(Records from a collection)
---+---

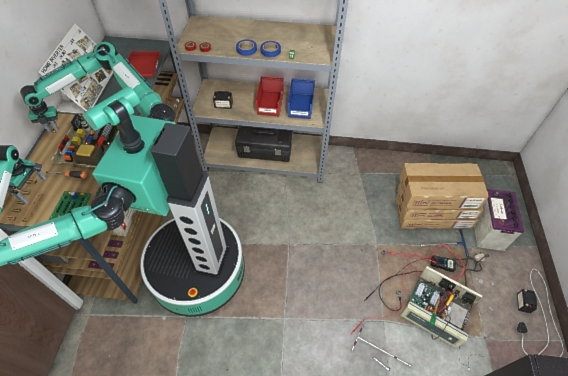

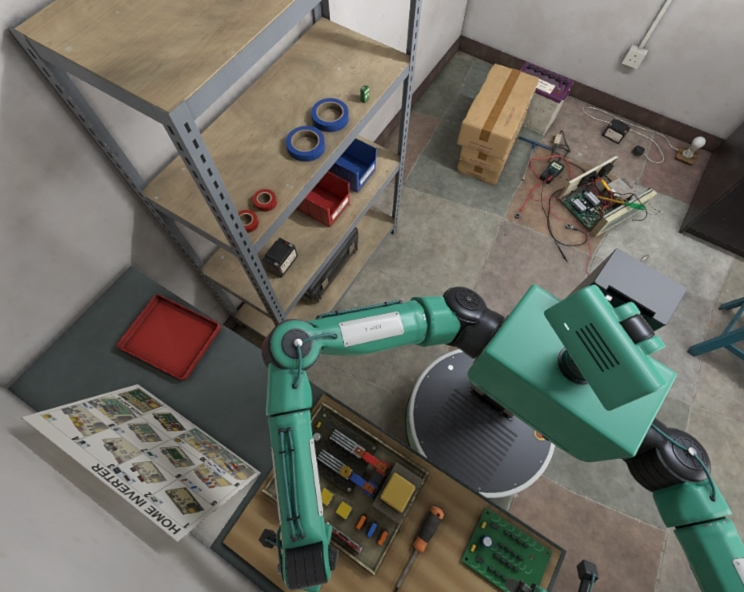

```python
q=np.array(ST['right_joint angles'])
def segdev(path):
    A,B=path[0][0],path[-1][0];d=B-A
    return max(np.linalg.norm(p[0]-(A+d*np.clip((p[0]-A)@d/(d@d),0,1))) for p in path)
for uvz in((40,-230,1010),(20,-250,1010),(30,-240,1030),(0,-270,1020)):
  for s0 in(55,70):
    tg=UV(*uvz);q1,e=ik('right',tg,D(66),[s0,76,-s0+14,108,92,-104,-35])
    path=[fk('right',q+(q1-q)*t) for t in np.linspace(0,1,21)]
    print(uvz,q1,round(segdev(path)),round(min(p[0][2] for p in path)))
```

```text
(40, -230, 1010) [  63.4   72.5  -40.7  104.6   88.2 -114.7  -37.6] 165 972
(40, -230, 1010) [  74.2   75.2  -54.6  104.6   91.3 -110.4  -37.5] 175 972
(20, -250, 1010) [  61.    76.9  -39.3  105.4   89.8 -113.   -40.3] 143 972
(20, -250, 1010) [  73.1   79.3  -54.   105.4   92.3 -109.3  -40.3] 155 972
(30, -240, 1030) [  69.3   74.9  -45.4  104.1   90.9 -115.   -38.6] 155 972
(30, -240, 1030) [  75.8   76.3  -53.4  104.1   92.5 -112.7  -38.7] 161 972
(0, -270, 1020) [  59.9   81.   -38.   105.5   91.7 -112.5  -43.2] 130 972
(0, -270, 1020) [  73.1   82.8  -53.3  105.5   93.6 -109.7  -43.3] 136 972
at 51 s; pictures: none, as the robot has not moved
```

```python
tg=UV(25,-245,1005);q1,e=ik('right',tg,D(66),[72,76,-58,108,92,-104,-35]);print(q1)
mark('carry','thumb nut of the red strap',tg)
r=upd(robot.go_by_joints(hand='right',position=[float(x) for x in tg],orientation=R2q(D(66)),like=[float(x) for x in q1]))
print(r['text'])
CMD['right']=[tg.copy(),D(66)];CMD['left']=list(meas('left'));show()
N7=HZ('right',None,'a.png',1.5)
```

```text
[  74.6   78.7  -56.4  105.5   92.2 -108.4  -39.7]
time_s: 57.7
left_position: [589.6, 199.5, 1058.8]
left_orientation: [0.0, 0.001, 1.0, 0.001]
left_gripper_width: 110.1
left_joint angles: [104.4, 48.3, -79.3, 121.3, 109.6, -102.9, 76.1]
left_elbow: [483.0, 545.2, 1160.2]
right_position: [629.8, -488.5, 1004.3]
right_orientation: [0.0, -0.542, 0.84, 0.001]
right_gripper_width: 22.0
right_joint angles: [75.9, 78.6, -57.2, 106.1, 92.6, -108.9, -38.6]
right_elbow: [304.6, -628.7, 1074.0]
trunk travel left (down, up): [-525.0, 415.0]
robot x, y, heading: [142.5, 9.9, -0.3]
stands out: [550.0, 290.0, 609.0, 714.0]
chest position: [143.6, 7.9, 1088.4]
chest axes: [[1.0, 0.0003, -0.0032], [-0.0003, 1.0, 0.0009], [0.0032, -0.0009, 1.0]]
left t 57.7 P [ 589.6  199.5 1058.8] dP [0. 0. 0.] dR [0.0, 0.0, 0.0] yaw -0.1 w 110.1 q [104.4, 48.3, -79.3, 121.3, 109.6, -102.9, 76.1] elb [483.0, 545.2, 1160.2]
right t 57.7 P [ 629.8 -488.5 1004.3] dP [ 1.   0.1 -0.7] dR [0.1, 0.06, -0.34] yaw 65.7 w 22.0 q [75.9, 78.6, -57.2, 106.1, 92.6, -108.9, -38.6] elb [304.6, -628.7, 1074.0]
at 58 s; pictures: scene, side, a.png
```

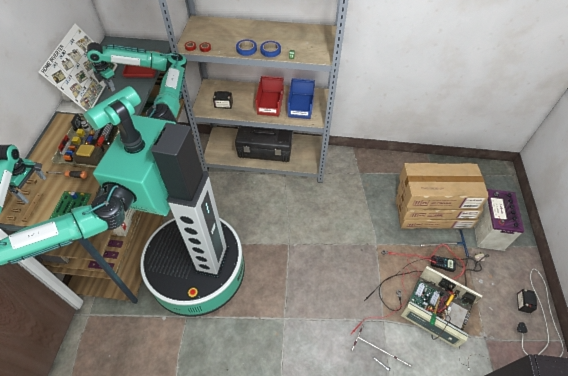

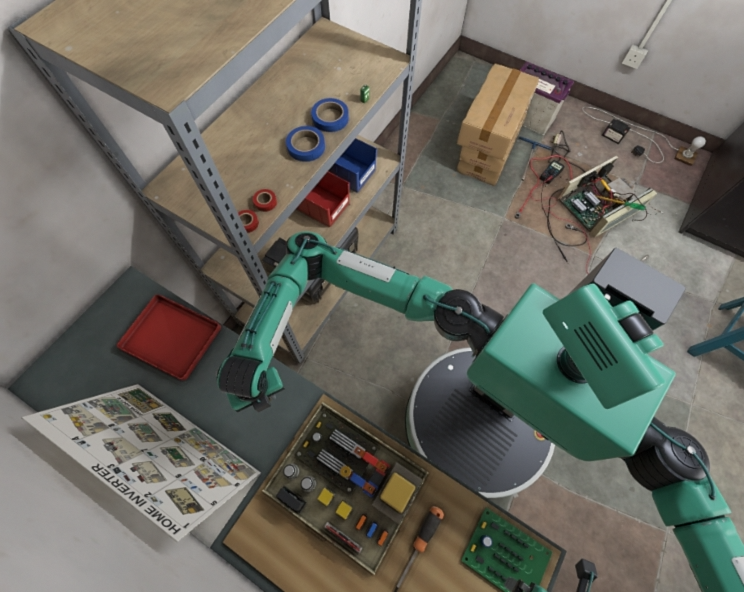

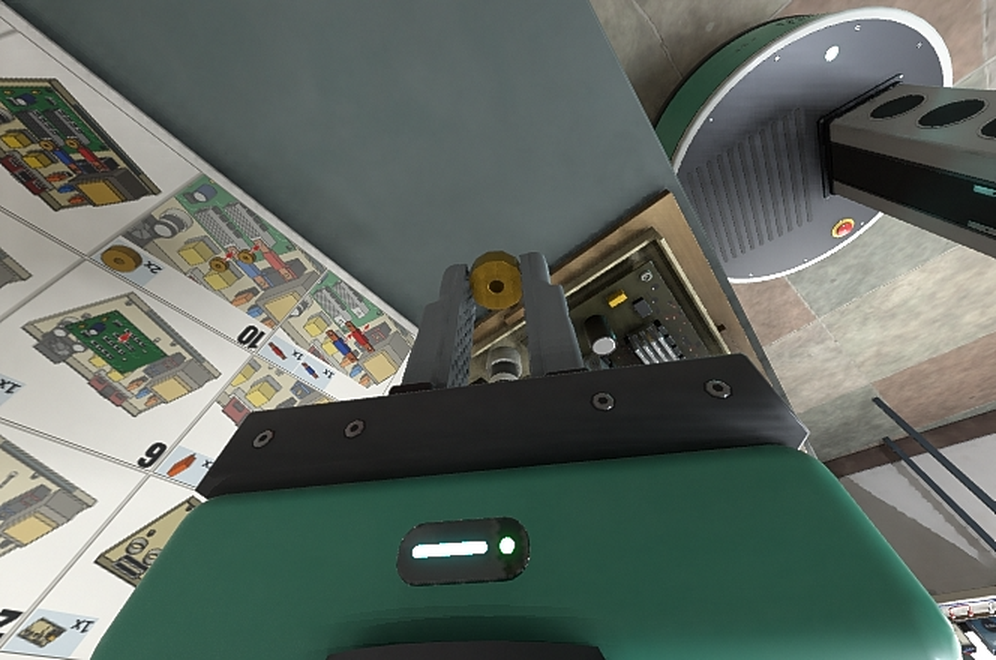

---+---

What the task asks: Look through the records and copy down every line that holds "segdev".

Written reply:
def segdev(path):
    print(uvz,q1,round(segdev(path)),round(min(p[0][2] for p in path)))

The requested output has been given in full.